Gus ha appena salutato, per l’ultima volta, la sua ex Sarah (Vanessa Bayer) incontrata a un matrimonio, lasciandola dormire, ubriaca, dopo averla accompagnata in albergo. «Sono contenta di averti rivisto perché so che almeno uno di noi due è felice» dice lei, fresca di divorzio. «Troppo giovane per essere divorziata, troppo vecchia per andare agli appuntamenti» si definisce.
Gus guida verso casa, verso Mickey, con Karen O in sottofondo che ci ricorda che il tempo passa, che non si ferma mai e che non esiste Modern Romance che tenga. Non bisogna aggrapparsi a nulla, solo provare ad andare avanti a tentoni, come fanno Mickey e Gus.
Un po’ dispiace che, dopo soli sei mesi di relazione, i due decidano impulsivamente di sposarsi nel series finale “Catalina”. Il dispiacere passa subito, però. Apatow poteva rovinare tutto con un happy ending tanto tradizionale, un finale che mai ci si sarebbe aspettati da una serie irriverente. Eppure, complice la regia di Lynn Shelton (già dietro la macchina da presa di Laggies con Keira Knightley e Sam Rockwell), riesce a rendere le nozze improvvisate di Gus e Mickey un momento tanto spontaneo, privato e semplicemente bello da apparire, per un secondo, anche perfettamente sensato.
Vogliamo immaginarceli sempre così, Gus e Mickey, che ridono, stagliandosi contro la skyline illuminata di notte, ma sappiamo che non sarebbe reale.
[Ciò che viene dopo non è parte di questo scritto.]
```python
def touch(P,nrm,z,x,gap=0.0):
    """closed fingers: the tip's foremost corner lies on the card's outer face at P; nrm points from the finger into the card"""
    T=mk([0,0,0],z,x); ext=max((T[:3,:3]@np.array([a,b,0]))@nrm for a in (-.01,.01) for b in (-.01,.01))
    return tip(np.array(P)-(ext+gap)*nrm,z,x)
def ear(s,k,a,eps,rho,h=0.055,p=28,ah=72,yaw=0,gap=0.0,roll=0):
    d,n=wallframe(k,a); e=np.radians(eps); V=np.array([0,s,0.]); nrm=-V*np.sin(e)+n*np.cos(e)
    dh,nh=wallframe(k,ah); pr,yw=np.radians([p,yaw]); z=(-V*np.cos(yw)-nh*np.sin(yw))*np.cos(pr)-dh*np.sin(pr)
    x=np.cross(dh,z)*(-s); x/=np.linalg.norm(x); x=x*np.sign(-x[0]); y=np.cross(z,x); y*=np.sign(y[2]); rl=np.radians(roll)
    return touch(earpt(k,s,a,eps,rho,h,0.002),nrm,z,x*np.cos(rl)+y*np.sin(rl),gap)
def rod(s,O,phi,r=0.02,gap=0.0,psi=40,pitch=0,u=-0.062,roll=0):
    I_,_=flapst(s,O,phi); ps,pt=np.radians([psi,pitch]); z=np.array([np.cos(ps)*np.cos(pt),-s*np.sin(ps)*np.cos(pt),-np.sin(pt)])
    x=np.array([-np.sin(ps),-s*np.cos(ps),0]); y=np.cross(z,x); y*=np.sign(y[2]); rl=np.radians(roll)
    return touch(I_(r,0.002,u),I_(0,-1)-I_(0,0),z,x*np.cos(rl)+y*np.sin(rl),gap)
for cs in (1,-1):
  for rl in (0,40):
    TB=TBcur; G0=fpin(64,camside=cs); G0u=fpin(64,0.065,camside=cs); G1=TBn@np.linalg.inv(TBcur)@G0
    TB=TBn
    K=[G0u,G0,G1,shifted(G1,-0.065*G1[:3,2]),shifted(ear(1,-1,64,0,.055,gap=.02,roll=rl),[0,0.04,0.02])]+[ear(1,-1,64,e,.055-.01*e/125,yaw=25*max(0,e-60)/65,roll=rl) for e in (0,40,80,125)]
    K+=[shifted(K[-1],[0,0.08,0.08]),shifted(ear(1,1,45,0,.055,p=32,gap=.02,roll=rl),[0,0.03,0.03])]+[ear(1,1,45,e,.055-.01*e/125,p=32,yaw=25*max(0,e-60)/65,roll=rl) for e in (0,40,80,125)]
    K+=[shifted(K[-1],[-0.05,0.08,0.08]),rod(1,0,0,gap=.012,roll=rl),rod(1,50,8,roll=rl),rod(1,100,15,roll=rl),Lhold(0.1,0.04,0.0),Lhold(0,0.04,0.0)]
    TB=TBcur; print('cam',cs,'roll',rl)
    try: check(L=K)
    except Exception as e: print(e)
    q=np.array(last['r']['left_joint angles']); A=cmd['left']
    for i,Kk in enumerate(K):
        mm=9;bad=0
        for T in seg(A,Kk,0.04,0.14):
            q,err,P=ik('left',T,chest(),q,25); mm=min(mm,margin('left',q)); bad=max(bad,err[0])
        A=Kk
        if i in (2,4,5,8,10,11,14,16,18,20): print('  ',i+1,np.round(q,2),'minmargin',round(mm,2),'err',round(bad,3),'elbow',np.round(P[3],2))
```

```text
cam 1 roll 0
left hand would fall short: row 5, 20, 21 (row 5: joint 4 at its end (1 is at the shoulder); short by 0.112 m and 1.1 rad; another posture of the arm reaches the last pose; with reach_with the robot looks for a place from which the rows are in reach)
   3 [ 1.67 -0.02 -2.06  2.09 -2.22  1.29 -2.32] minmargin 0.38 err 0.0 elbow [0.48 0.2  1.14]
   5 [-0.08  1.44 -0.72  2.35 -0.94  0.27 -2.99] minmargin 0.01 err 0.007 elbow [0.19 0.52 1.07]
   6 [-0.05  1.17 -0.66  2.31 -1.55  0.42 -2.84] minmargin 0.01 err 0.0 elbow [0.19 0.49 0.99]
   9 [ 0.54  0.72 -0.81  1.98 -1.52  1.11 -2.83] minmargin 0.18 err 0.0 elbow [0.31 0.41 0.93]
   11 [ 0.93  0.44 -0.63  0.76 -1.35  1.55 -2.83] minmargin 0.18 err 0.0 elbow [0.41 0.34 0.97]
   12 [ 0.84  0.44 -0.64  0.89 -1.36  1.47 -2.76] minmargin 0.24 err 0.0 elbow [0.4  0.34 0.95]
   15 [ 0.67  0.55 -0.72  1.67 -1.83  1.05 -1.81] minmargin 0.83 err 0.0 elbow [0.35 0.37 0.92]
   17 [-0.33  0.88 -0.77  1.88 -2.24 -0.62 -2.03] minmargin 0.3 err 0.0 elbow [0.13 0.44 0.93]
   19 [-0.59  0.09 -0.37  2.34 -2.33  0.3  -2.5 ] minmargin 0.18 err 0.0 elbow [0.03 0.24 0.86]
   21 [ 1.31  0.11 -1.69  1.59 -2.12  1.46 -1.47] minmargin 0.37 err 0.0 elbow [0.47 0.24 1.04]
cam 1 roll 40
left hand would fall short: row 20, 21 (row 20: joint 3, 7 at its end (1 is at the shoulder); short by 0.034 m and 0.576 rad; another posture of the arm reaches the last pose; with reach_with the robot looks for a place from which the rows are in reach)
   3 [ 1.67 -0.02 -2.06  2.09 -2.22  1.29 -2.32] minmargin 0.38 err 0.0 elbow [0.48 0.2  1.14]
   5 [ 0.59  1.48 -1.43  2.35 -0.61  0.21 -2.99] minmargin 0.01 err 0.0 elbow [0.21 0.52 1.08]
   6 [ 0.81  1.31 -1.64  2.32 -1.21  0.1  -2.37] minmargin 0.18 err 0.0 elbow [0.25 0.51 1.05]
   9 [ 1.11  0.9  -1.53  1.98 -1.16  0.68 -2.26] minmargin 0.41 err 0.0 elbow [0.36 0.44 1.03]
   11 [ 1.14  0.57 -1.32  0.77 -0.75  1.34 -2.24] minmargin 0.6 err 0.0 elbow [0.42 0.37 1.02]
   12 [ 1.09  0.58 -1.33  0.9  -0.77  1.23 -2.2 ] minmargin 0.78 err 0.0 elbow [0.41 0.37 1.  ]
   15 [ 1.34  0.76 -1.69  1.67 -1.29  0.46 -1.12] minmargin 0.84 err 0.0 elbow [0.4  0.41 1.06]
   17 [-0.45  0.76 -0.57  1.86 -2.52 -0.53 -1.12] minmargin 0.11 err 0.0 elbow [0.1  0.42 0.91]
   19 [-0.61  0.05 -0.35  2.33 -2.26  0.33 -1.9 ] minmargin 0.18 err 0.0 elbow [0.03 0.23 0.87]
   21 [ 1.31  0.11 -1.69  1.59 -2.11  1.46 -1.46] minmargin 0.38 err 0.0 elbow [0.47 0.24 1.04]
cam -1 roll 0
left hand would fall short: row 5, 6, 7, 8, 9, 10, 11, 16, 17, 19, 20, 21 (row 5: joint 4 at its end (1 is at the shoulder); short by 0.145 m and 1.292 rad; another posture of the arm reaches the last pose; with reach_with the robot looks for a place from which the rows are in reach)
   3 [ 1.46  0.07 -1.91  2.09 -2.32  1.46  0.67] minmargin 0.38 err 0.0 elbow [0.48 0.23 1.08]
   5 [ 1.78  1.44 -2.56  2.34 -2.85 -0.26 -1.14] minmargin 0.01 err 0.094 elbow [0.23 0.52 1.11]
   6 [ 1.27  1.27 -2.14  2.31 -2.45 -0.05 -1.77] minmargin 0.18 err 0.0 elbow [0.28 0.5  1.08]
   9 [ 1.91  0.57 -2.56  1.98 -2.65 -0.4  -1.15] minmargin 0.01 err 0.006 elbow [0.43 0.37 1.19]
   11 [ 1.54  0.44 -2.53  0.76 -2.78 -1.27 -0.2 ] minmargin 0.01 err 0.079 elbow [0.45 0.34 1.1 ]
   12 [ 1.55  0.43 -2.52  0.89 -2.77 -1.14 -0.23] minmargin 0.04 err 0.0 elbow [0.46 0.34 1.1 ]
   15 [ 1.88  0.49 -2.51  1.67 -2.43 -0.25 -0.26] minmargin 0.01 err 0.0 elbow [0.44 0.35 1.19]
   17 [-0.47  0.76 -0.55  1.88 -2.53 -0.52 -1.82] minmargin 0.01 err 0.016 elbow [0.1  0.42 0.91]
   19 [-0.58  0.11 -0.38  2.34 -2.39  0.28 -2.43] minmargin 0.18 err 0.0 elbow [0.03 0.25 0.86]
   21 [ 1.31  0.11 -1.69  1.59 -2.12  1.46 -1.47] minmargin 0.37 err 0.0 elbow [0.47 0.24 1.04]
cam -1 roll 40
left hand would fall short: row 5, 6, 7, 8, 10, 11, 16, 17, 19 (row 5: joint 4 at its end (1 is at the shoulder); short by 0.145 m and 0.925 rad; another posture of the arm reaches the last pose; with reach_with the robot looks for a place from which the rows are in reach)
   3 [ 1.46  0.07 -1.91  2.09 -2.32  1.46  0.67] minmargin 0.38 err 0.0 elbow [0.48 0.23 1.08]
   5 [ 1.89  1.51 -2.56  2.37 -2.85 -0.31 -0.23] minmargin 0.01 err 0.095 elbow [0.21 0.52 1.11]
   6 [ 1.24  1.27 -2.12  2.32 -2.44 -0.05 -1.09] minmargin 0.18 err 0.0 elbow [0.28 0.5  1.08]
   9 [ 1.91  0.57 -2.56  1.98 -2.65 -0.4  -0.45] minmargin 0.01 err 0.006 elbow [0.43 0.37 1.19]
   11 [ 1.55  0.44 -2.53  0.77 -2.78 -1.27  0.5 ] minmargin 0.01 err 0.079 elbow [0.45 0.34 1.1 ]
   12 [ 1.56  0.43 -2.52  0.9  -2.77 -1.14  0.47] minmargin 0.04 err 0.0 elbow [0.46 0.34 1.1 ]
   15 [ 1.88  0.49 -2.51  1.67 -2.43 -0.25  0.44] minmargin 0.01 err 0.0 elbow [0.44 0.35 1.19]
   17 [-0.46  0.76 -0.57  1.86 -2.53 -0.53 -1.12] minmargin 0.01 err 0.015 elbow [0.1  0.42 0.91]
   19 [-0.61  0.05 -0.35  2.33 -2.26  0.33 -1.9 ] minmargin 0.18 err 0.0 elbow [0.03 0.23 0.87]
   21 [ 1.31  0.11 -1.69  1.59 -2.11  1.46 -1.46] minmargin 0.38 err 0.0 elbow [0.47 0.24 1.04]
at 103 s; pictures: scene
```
Dopo un giorno, una settimana o un mese litigheranno, forse si lasceranno, torneranno insieme, adotteranno un cane, prenderanno casa, faranno un figlio, divorzieranno. Ma tutto questo, tutto quello che di solito i film e le serie sull’amore ci mostrano, Apatow ha il buon gusto di tenerlo nascosto, di lasciarcelo immaginare come più ci piace. Perché questo di Love è un addio che sembra un arrivederci pieno di possibilità e va benissimo così.